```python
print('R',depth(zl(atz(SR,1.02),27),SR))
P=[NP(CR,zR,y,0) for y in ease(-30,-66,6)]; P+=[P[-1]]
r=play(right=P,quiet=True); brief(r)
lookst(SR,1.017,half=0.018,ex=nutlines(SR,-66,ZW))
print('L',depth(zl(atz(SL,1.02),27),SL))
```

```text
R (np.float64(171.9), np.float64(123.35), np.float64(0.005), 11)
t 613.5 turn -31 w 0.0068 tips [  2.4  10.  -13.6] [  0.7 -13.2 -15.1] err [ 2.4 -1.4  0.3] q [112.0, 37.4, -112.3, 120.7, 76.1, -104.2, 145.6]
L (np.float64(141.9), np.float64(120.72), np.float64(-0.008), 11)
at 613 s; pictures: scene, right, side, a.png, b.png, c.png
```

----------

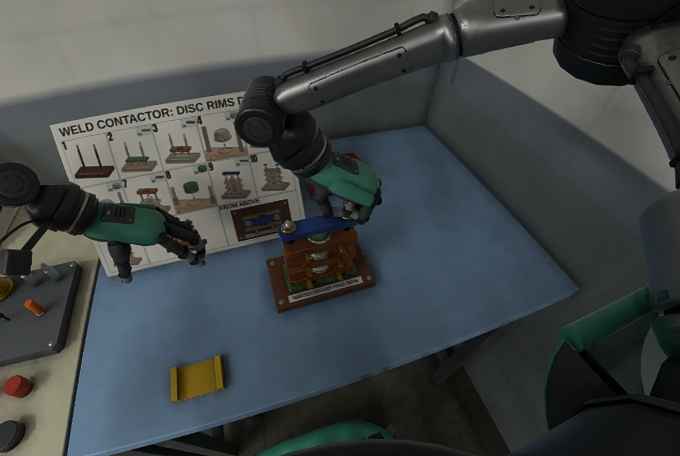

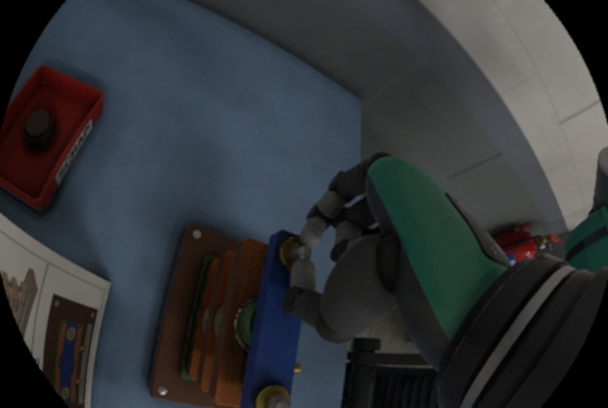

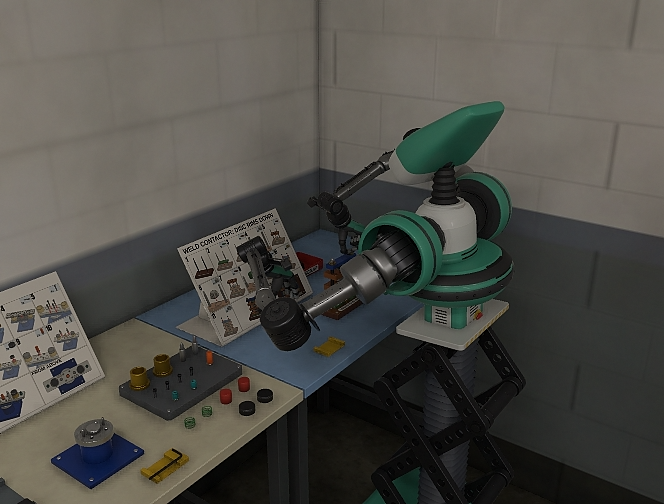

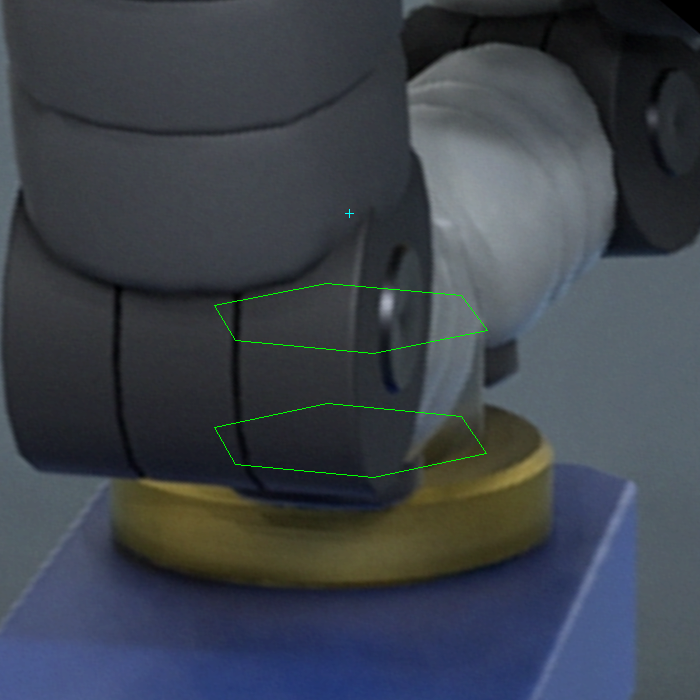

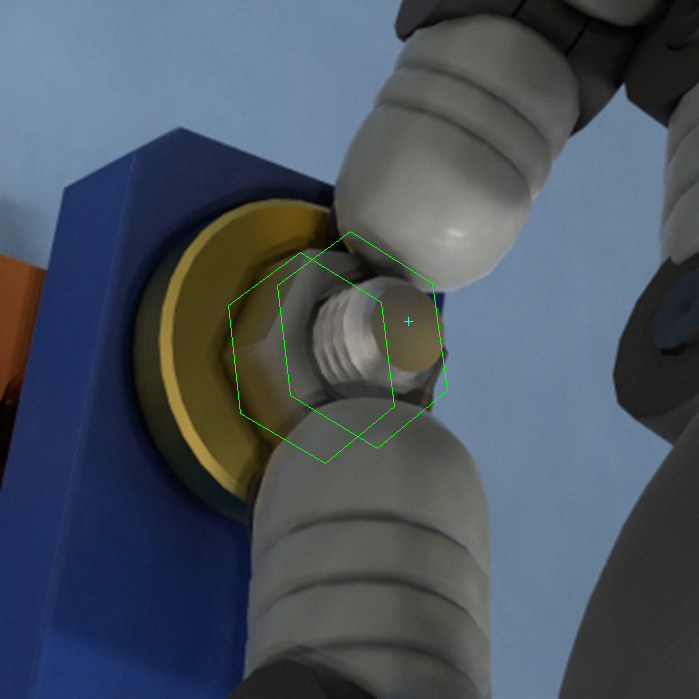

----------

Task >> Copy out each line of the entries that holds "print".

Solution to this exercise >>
print('R',depth(zl(atz(SR,1.02),27),SR))
print('L',depth(zl(atz(SL,1.02),27),SL))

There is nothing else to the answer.